Security Operations Conducted in Ingushetia and Dagestan
Publication: North Caucasus Weekly Volume: 8 Issue: 17
Kavkazky Uzel reported on April 25 that Russian and local security bodies conducted a large-scale “zachistka,” or security sweep, in the settlement of Voznesenovskaya in Ingusehtia’s Malgobeksky district on April 22 and 23. The website quoted Voznesenovskaya residents as saying that all points of entry into and out of the village were blocked by security forces, who deployed armored vehicles and went house-to-house to check the identification papers of residents. According to the Information Center of the Council of Non-Governmental Organizations, a Nazran-based human rights group, security personnel also searched homes. No one was detained in the operation. The security operation was reportedly part of an ongoing search for Uruskhan Zyazikov, the 72-year-old uncle of Ingush President Murat Zyazikov who was kidnapped in March (Chechnya Weekly, March 29). The kidnapping was widely denounced in Ingushetia.
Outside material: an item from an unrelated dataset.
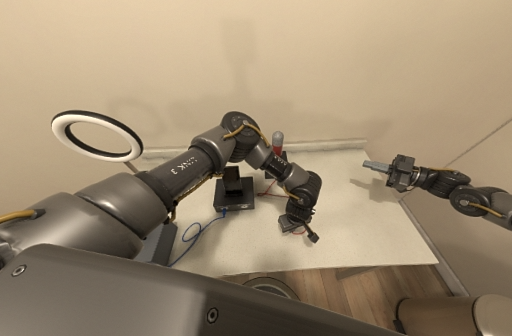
An officer with the anti-organized crime department of Ingushetia’s Interior Ministry, Daud Fargiev, was shot to death by unknown persons while driving in Nazran on April 23. According to Kavkazky Uzel, investigators believe the attack could either have been an act of personal revenge or connected with Fargiev’s professional activities.
Kavkazky Uzel reported on April 19 that the offices of ten non-governmental organizations in Nazran were closed more than a month ago following an incident in which someone fired a rocket-propelled grenade that landed in the courtyard of a private home located next to a cottage housing offices of the United Nations High Commissioner for Refugees (UNHCR).
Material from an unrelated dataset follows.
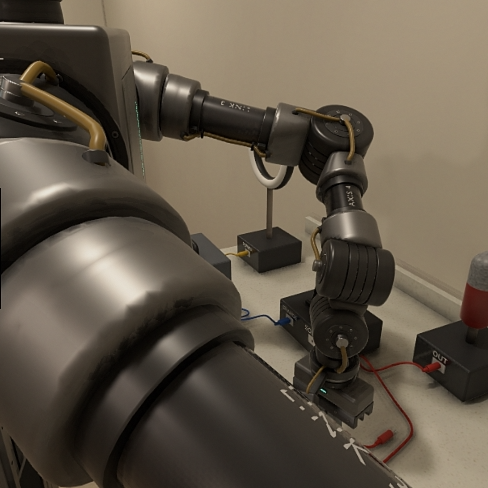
In Dagestan, two suspected rebels were killed and two policemen wounded during a special operation in the village of Pervomaiskoe in Dagestan’s Khasavyurt district, Interfax reported on April 23. A source in the republic’s law-enforcement bodies told the news agency that the slain suspected rebels were members of the Shelkovskoi jamaat who had been involved in attacks on federal, Dagestani and Chechen Interior Ministry personnel.
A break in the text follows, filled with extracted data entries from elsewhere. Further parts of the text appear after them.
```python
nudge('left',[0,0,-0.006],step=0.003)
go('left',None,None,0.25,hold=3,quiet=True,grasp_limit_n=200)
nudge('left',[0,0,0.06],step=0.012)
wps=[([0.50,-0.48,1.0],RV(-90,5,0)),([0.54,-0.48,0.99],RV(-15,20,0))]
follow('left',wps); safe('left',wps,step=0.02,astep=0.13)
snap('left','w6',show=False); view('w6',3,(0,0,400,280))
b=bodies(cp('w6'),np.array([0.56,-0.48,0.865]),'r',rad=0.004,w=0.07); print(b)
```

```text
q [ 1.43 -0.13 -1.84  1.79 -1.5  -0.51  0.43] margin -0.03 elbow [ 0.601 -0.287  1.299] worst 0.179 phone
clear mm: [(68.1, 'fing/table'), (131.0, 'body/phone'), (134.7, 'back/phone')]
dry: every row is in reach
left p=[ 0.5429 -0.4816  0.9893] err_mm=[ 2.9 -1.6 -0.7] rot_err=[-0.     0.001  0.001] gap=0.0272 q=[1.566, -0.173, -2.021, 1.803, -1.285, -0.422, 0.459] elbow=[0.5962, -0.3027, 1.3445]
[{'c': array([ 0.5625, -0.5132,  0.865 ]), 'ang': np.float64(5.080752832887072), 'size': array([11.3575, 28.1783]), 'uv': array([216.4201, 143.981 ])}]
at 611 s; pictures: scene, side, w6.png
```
Meanwhile, Kavkazky Uzel reported on April 18 that policemen in Makhachkala had seized merchandize from the “Sunna” shop, which specializes in Islamic literature. The store’s owner, Makhmud Kurbanov, told the website’s correspondent that the police said the seized literature and laser discs would be examined to determine whether they included “Wahhabi agitation and calls for kindling inter-religious or inter-ethnic hatred.” Earlier this month, Dagestani President Mukhu Aliev called on the republic’s media to prepare more publications of an “anti-terrorist and anti-Wahhabi nature” (Chechnya Weekly, April 19).